Tag Archives: Kathryn Hocking

Staples Books A Winner

Sure, Baylor beat up on Gonzaga in this year’s NCAA men’s basketball championship game.

But the real winner is A Tale of Two Cities.

And I don’t mean Waco and Spokane.

Charles Dickens’ 1859 novel took first place in a tournament as hotly contested as that other March Madness: Staples High School’s annual Book Bracket.

Every year there’s a theme. Past ones have included Favorite Book Ever (To Kill a Miockingbird) and Best Book to Movie Adaptation (Harry Potter and the Sorcerer’s Stone).

Mary Katherine Hocking

Students and staff vote for each round, then watch the winners advance on large posters and via email updates from the organizer, teacher Katherine Hocking and the Staples English Department.

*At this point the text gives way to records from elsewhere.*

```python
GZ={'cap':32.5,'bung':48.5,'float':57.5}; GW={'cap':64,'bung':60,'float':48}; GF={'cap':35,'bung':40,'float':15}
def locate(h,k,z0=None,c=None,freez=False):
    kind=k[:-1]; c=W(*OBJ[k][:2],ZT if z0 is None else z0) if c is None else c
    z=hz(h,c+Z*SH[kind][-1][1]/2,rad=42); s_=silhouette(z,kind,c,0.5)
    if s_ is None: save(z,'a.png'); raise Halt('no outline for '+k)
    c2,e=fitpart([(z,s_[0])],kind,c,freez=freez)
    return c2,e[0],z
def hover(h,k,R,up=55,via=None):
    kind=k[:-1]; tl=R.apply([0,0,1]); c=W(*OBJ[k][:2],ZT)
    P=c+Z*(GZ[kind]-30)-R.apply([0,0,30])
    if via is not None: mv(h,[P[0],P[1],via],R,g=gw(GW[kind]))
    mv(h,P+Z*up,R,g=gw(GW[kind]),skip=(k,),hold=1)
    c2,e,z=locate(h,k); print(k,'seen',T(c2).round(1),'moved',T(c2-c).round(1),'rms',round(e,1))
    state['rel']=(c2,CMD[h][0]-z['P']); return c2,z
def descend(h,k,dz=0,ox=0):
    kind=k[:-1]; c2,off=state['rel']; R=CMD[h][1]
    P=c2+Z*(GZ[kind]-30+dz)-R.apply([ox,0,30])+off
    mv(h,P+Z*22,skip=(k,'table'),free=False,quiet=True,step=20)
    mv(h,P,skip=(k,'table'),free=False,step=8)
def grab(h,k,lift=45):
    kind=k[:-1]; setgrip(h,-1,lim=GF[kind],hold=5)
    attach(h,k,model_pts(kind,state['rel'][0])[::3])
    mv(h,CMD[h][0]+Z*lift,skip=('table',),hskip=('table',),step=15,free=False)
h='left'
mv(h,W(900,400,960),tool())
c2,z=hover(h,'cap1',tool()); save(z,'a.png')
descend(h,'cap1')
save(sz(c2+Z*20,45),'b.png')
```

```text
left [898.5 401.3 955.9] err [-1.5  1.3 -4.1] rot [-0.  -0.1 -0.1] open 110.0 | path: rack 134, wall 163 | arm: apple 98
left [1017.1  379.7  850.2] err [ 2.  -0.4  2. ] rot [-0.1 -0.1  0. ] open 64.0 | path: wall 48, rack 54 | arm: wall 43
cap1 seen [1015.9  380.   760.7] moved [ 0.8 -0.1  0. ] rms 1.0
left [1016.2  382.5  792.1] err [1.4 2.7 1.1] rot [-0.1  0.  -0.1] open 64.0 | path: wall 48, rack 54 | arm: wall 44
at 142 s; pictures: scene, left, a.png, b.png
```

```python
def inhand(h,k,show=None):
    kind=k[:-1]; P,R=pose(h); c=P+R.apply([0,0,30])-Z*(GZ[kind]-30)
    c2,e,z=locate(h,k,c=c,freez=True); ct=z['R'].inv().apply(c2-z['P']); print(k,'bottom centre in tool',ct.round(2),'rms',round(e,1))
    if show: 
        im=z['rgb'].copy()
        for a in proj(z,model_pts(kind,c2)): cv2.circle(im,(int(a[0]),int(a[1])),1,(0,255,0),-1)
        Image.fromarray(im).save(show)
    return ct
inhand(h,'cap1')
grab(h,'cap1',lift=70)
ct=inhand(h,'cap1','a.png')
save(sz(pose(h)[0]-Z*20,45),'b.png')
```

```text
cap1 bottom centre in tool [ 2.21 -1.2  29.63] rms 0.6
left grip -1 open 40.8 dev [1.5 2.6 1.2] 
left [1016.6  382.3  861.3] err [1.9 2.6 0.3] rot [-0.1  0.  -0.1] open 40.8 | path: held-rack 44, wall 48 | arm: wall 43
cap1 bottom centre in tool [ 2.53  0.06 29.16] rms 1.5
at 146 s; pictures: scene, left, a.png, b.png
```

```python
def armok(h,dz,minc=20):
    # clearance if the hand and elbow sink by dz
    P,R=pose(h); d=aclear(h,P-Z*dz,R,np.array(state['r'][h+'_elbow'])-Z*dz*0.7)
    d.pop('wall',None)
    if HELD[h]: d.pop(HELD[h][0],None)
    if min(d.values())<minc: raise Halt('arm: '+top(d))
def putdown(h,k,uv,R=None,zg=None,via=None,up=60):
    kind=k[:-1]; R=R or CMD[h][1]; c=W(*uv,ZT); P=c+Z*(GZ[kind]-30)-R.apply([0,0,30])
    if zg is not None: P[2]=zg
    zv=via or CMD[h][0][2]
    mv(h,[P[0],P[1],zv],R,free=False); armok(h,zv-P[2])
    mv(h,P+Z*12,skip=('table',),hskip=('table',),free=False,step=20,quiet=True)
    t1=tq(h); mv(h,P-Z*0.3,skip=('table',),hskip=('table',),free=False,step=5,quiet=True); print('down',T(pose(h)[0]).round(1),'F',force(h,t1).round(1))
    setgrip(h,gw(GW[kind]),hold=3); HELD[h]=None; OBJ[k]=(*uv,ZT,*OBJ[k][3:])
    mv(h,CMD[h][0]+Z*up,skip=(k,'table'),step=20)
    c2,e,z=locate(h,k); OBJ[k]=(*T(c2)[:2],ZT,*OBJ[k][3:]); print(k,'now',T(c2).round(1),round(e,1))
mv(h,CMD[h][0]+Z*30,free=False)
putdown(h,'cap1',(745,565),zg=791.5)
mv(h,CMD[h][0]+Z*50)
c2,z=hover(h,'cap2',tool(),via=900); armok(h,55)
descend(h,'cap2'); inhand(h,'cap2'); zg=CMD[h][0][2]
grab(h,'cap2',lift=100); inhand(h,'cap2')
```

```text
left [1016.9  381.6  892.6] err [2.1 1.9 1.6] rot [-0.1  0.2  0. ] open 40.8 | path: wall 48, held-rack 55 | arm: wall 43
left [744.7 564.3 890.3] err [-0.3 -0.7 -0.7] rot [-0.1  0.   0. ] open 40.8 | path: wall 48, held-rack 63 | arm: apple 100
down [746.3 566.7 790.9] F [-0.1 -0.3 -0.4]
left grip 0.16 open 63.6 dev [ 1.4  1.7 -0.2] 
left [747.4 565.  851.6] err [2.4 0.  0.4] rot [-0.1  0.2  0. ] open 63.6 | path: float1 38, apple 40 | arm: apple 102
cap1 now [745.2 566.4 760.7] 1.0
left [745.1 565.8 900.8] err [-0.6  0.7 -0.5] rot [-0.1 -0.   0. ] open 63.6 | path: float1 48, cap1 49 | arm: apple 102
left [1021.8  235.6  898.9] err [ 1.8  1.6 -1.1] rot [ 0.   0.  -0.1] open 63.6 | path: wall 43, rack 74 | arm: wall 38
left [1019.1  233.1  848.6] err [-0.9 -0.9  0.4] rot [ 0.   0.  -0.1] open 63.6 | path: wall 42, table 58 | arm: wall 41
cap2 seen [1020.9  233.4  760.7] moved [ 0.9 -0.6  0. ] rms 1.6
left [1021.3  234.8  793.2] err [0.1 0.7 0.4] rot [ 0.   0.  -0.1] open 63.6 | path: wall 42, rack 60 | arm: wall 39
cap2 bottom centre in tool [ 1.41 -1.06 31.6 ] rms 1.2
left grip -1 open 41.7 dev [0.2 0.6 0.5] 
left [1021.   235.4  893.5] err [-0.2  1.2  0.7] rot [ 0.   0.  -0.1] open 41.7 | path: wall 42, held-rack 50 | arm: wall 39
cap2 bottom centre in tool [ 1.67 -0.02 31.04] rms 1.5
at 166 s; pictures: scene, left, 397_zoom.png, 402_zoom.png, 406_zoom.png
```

This year’s theme was Best Opening Lines. Seedings for the 32 contestants were done by American Book Review.

Dickens’ “It was the best of times, it was the worst of times …” was ranked high, of course. But George Orwell’s “It was a bright cold day in April, and the clocks were striking thirteen” — from 1984 — was right up there too.

Tournament of Books opening lines also included the terse “Call me Ishmael” (Moby-Dick), “Happy families are all alike; every unhappy family is unhappy in its own way” (Anna Karenina), and the classic “It was a dark and stormy night” (from Edward George Bulwer-Lytton’s Paul Clifford, though few people know that).

Other contenders ranged from The Adventures of Huckleberry Finn and The Catcher in the Rye to Beloved and Don Quixote.

The full Tournament of Books bracket.

A big bulletin board outside the library — courtesy of librarians Jenn Cirino and Nicole Moeller — drew plenty of attention (and, thanks to QR codes, allowed people to vote).

Each book was available for checkout, too. (No one had to read the books to vote, though: The first lines were helpfully added to the board.)

The library display.

David Copperfield (“Whether I shall turn out to be the hero of my own life, or whether that station will be held by anybody else, these pages must show…”) was the Oral Roberts of the Staples tournament. It was the lowest seeded book to make it into the Final Four, but its loss there prevented what would have been an epic Dickens vs. Dickens title match.

Balloting went down to the wire. Ten late votes for A Tale of Two Cities helped Dickens emerge victorious over his fellow English novelist.

The finalists!

For basketball fans and book lovers, springtime at Staples is the best of times indeed.

Staples High School’s 2021 March Madness winnter!